Max Hastings, once Mr Johnson’s boss at The Daily Telegraph, said the former PM was doing “what the dog does against the lamp post”.
Labour urged Mr Sunak to make sure Mr Johnson “pays back every penny” of the taxpayer-funded legal support, while the Liberal Democrats called on Mr Sunak to strip Mr Johnson of the £115,000 annual allowance available to former prime ministers.
Mr Johnson is now also facing calls to stand down from the Privy Council, a select group of MPs and other figures that advises the monarch.
Senior Labour MP Chris Bryant told The Independent: “He’s a disgraced former prime minister. You really wouldn’t normally want a disgraced former minister carrying on in the Privy Council.”
No 10 said there are no plans to tear up Mr Johnson’s honours list, or to ask him to pay back taxpayer-funded legal support. Mr Sunak’s spokesperson also made clear that Mr Johnson would not lose access to the £115,000 annual funding provided to former prime ministers.
Downing Street also rejected claims by Ms Dorries that members of the committee were offered inducements, such as “gongs” or safe seats, to reach their conclusion.
Ms Dorries said that Tory MPs who vote to approve the report might face deselection. “Any Conservative MP who would vote for this report is fundamentally not a Conservative and will be held to account by members and the public,” she said. “Deselections may follow. It’s serious.”
Sir Jacob Rees-Mogg said the report findings were “fundamentally flawed”, while another Johnson ally, Sir James Duddridge, said: “Why not go the full way, put Boris, in the stocks and providing rotten food to throw ... at him?”
Former MEP David Campbell Bannerman, chair of the Conservative Democratic Organisation, said Mr Johnson should appeal the findings via the European Court of Human Rights.

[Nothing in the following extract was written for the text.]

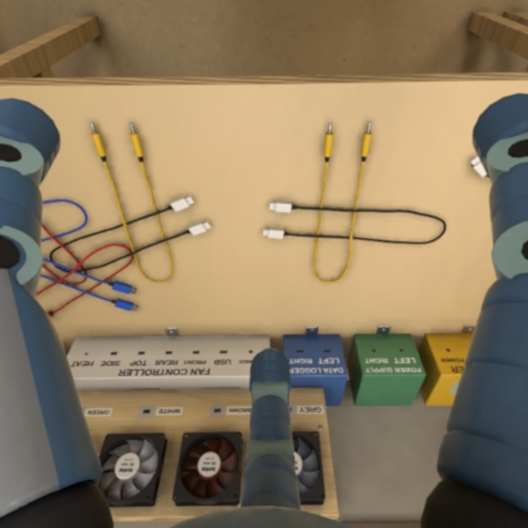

The committee report also laid bare the culture of No 10 during its Covid-era gatherings. In additional evidence passed to the group, one Downing Street official said staff were warned to be “mindful” of cameras but that compliance was “a pantomime” – revealing that social distancing and mask-wearing were not enforced, and that “wine-time Fridays” continued.
Mr Johnson was “unable to explain” why he considered his wife Carrie Johnson and the couple’s interior designer “absolutely necessary participants in a work-related meeting” when they attended the June 2020 birthday party, the committee said.

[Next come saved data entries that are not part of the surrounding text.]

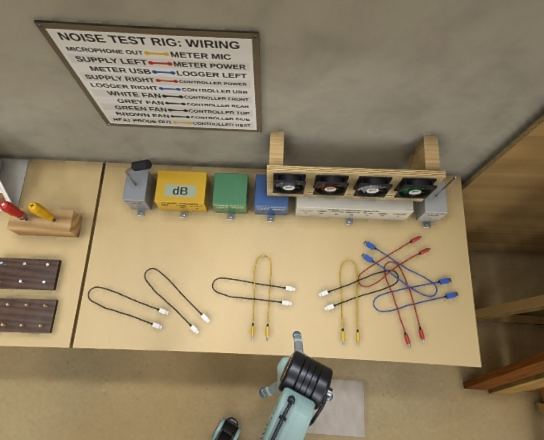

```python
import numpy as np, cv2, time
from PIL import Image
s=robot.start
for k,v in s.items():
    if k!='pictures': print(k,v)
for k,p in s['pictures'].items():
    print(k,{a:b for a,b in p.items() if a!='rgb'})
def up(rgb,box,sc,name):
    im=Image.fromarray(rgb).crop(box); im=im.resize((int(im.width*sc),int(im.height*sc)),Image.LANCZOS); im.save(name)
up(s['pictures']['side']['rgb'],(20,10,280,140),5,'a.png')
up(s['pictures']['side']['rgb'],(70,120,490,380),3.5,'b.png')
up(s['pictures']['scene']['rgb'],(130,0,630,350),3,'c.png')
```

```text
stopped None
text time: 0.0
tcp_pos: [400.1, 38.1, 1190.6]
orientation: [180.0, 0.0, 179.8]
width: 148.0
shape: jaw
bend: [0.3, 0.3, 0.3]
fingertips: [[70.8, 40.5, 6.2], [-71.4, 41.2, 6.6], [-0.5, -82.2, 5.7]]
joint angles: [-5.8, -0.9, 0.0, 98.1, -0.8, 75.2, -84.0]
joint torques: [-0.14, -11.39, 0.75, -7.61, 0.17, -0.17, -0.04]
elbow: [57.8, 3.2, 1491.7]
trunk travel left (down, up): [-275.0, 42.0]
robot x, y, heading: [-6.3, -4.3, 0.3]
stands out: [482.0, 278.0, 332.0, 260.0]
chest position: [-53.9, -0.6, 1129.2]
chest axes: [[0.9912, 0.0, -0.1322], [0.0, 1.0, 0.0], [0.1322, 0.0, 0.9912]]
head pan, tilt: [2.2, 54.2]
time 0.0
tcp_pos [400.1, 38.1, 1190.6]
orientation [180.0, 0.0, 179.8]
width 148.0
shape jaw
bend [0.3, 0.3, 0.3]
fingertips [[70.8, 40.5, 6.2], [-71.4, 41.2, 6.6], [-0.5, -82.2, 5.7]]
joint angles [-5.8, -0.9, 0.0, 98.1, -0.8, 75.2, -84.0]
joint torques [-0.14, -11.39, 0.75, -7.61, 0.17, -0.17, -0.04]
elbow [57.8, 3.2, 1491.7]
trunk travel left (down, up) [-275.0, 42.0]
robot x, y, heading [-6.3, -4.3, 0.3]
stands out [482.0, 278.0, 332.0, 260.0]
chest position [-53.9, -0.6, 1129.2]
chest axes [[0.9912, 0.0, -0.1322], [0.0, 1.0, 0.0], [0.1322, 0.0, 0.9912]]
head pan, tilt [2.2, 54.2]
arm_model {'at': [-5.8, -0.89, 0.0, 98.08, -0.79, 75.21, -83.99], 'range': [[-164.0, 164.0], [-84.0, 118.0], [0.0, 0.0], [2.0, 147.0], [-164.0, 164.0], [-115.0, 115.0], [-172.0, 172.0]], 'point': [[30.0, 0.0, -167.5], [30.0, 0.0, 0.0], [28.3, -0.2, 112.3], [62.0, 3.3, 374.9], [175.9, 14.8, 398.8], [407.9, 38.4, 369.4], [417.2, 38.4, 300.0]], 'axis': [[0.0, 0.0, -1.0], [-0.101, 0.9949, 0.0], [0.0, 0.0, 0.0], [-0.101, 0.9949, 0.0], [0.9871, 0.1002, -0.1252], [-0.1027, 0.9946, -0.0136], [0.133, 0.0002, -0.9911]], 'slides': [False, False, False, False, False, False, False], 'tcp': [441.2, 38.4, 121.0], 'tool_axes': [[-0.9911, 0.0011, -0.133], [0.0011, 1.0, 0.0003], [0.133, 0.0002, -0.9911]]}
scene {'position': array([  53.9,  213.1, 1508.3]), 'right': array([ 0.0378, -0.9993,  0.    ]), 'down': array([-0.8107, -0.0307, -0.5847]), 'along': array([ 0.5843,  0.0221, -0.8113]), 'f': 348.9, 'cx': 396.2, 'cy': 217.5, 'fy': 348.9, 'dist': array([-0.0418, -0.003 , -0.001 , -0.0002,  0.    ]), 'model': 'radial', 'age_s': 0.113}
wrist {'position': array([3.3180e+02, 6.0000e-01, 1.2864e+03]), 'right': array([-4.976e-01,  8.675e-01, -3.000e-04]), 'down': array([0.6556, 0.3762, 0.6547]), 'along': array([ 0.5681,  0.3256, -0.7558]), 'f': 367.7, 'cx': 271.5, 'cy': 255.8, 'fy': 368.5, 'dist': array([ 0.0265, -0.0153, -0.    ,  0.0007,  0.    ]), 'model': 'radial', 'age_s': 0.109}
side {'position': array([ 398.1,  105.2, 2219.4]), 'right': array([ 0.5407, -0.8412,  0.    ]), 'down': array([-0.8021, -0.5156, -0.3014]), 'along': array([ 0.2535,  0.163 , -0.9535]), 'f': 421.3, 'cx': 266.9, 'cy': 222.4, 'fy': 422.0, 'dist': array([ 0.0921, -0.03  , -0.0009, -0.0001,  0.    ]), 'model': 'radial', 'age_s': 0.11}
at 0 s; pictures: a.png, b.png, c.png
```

The former PM had claimed that he felt the leaving party for the former No 10 director of communications Lee Cain was necessary for staff morale. But the committee said morale did not provide “a licence for Mr Johnson’s conveniently flexible interpretation of the rules”.
The report also warned Mr Johnson that he could be found guilty of further contempt over a “statement of truth” he provided in reference to 16 events that took place at Chequers, after a dossier of possible rule-breaches was handed to police.
The committee also warned supporters of Mr Johnson that it intended to make a “special report” to the Commons regarding what it called a sustained attempt to “undermine” the credibility of its members.
The report revealed that the committee had split over the question of whether Mr Johnson should be permanently expelled from the Commons. Allan Dorans of the SNP and Yvonne Fovargue of Labour backed such a ban. But the four Tory members of the committee – Sir Bernard Jenkin, Sir Charles Walker, Andy Carter and Alberto Costa – opposed it.
Mr Johnson resigned on Friday, pre-empting the report and triggering a 20 July by-election in his Uxbridge and South Ruislip seat.